The Investigative Committee, the Russian equivalent of the FBI, said in a statement that Ukraine's armed forces as well as its National Guard and the Right Sector ultra-nationalist group caused civilian deaths "in breach of the Geneva Convention of 1949 on protecting the civilian population in time of war."

"Those guilty of the deaths of peaceful civilians and children according to all the canons of international law must bear responsibility for this," the statement said.

Russia said it had opened a criminal case under Russian law to probe "the use of banned means and methods in fighting a war."

Russia said it was launching its own investigation because "today there is not one country in the world that is able to accept the obvious, that the actions of the Ukrainian authorities are criminal."

It cited last Sunday's deaths of Italian journalist Andrea Rocchelli and his assistant, Russian rights activist Andrei Mironov, in a firefight in the rebel-held flashpoint of Slavyansk and the week-long detention of two Russian journalists from a pro-Kremlin website Life News by Ukrainian security forces.

It also listed the deaths of wounded rebels being transported in an open truck during a raid on Donetsk airport this week.

It mentioned the "bombardment of the cities of Slavyansk, Kramatorsk, Donetsk, Mariupol and other residential areas in the proclaimed Donestk and Lugansk People's Republics."

Russia believes Ukraine's armed forces "deliberately, with the aim of murdering peaceful citizens, used weapons, artillery, aviation, including with United Nations emblems and armament of combat vehicles and hardware."

"As a result, there are dead and wounded among the peaceful population," the Investigative Committee said.

It said that Ukrainian armed forces had also partly or wholly destroyed infrastructure including "hospitals, kindergartens and schools."

"The actions against the peaceful population have forced a number of residents of the Republic of Ukraine and the Donetsk and Lugansk people's republics, some of them Russian citizens, to flee their homes," it said.

NATO said Friday it has seen signs Russia is pulling troops back from its Ukraine border and announced its first talks with Moscow since its disputed annexation of Crimea.

"We have seen some signs of a start of Russian withdrawal," the alliance's outgoing Secretary General Anders Fogh Rasmussen said in Vilnius.

"Maybe around two thirds have now pulled back."

US Secretary of State John Kerry said earlier the troops -- estimated by NATO to number 40,000 -- were pulling back, days after Russian President Vladimir Putin announced they were to return to bases after the end of spring exercises.

Their presence had raised deep concerns after Moscow annexed Crimea in March and pro-Moscow rebels launched an ongoing uprising in eastern Ukraine.

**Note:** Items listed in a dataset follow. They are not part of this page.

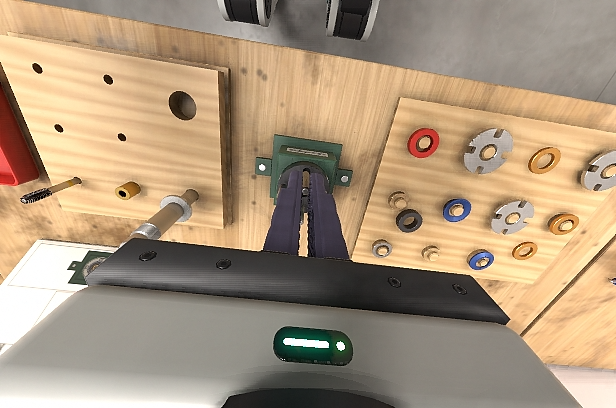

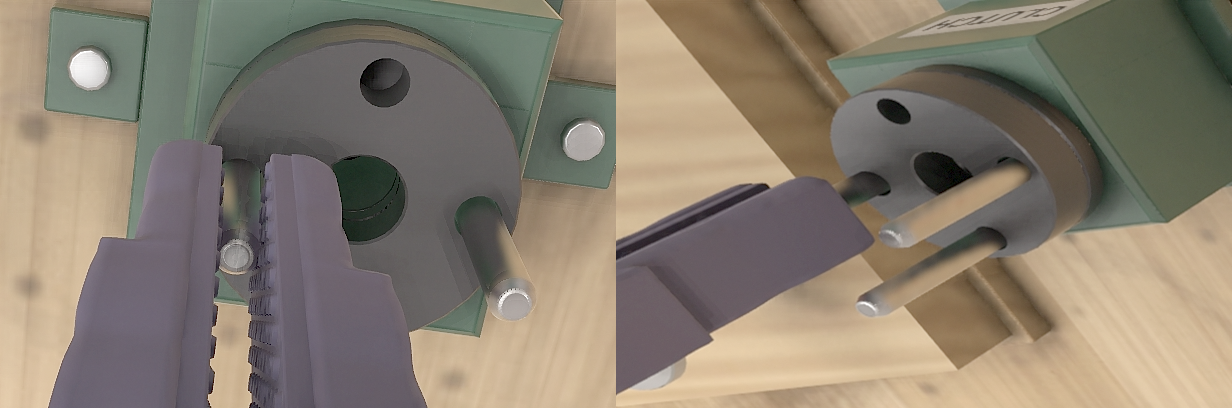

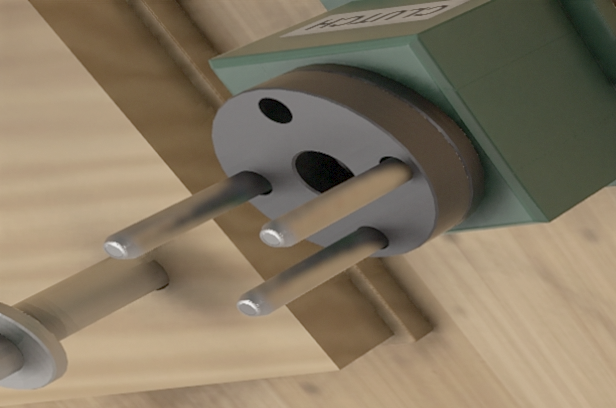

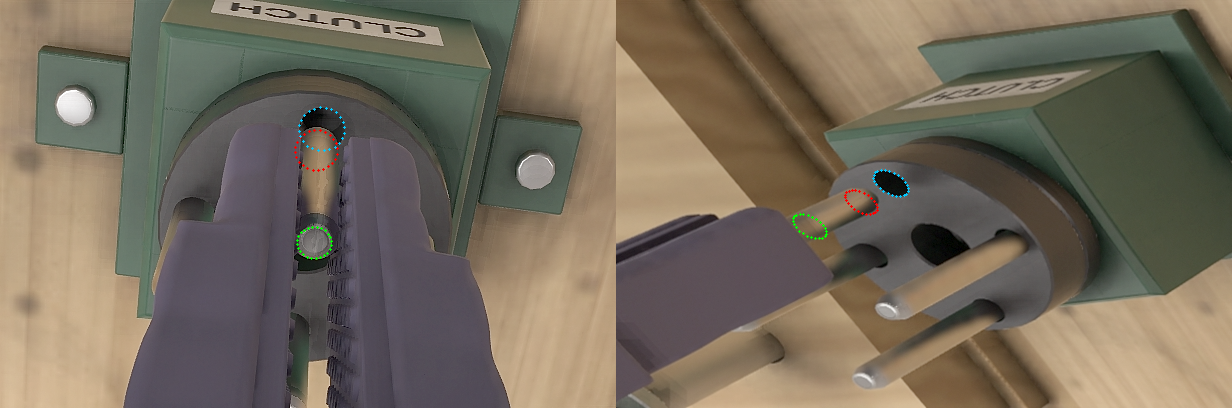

In a further sign of a thaw in relations with Russia, Rasmussen on Friday announced a NATO-Russia Council would be held in Brussels next Monday.

The meeting between officials from the 28 member countries of NATO and Russia to will be the first since early March, when the Kremlin annexed Ukraine's Black Sea peninsula of Crimea and sparked an armed uprising in the east.

As parts of the separatist rust belt plunged further into anarchy Friday, Rasmussen also urged Russia not to meddle in the region -- something Moscow staunchly denies.

"We continue to call on Russia to stop supporting armed pro-Russian gangs and seal the border, so that we don't see arms and fighters crossing into Ukraine," he said.

He also vowed that NATO would boost cooperation with Ukraine.

"You will see in the future a strengthened cooperation between NATO and Ukraine, also when it comes to military cooperation," he said.

Ukraine is part of the alliance's Partnership for Peace programme, focussed on building ties with countries that were once within the Soviet sphere of influence.

Rasmussen said Kiev had forwarded the alliance a list of ways it could help, including by modernising their armed forces.

NATO itself does not have the resources to provide Kiev with military hardware but could make arrangements with member states.

"When it comes to the delivery of equipment it is a bilateral arrangement between the Ukrainian government and individual NATO allies," Rasmussen said.